Registros desconhecidosO ano do aniversário já causou sensação. Em uma conferência da Sociedade Alemã Shostakovich, Digonskaya apresentou gravações até então desconhecidas do compositor. Elas datam de 1957 a 1964, os anos do "degelo" na União Soviética, entre a era Stalin e o período Brejnev, quando a sociedade russa nutria esperanças por um futuro mais livre.

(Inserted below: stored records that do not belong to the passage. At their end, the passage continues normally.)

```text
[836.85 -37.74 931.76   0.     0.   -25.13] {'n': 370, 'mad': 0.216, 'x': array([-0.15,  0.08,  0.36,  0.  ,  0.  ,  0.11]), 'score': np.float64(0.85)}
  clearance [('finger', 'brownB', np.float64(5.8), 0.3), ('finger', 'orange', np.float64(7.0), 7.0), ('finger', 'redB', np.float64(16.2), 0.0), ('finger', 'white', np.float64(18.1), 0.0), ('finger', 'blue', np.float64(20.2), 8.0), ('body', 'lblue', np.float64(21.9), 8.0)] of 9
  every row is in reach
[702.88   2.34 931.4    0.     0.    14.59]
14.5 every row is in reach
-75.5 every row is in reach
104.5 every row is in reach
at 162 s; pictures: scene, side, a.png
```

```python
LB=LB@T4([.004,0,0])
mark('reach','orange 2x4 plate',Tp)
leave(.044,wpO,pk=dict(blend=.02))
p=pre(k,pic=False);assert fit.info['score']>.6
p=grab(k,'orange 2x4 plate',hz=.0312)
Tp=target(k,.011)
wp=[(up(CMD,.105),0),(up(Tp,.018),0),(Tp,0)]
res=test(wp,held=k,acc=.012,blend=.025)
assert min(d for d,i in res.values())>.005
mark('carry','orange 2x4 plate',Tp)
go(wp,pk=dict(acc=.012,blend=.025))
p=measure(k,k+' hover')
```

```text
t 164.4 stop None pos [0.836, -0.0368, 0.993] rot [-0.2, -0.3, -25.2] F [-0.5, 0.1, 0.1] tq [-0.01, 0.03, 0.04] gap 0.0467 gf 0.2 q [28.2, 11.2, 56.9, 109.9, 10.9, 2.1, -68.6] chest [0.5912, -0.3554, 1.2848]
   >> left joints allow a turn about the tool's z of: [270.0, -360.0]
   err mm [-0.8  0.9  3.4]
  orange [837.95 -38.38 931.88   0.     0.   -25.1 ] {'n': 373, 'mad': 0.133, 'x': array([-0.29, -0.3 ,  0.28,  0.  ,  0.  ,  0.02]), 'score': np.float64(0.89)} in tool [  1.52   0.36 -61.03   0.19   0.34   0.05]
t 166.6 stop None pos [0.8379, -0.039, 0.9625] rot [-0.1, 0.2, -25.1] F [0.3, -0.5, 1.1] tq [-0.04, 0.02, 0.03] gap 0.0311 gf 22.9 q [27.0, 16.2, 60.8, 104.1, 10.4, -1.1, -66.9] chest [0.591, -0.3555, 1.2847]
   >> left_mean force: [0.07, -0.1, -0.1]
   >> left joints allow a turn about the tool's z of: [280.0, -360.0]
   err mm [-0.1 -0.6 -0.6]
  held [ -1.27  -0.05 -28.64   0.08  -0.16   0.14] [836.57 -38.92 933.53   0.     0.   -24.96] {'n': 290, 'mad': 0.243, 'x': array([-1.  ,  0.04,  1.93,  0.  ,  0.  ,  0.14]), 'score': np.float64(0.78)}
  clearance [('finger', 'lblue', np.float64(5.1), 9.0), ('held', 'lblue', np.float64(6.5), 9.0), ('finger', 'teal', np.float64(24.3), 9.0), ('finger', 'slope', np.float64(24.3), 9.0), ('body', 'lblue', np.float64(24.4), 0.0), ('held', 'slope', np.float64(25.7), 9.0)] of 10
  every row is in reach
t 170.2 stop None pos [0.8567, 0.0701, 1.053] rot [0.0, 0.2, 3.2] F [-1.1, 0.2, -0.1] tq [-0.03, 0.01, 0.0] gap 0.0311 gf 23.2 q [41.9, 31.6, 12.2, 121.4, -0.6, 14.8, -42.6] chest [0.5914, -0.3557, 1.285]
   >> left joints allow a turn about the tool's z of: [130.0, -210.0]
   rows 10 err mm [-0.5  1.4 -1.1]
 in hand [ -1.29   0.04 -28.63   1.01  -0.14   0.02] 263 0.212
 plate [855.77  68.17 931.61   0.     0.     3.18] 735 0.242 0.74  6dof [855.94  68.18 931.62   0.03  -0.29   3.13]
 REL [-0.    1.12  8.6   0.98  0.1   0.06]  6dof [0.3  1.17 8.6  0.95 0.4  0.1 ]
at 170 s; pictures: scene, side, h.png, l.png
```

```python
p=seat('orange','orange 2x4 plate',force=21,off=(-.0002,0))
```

Nos versos que Shostakovich escondeu na época e cuidadosamente preservados por sua viúva, agora com 90 anos, o compositor responde claramente à pergunta sobre sua verdadeira atitude: ele compara diretamente Stalin a Hitler — embora, em sua opinião, Hitler seja apenas um imitador sem talento de Stalin — e se pergunta: "O que me atormenta? Consciência, medo, vergonha..."
Não se sabe se essas gravações, que oferecem uma perspectiva diferente sobre o compositor como crítico do regime, serão publicadas em breve. Afinal, monumentos a Stalin estão sendo erguidos por toda a Rússia, e artistas estão sendo presos ou exilados por suas opiniões. A imagem de um cético destroçado não se encaixa nesse conceito.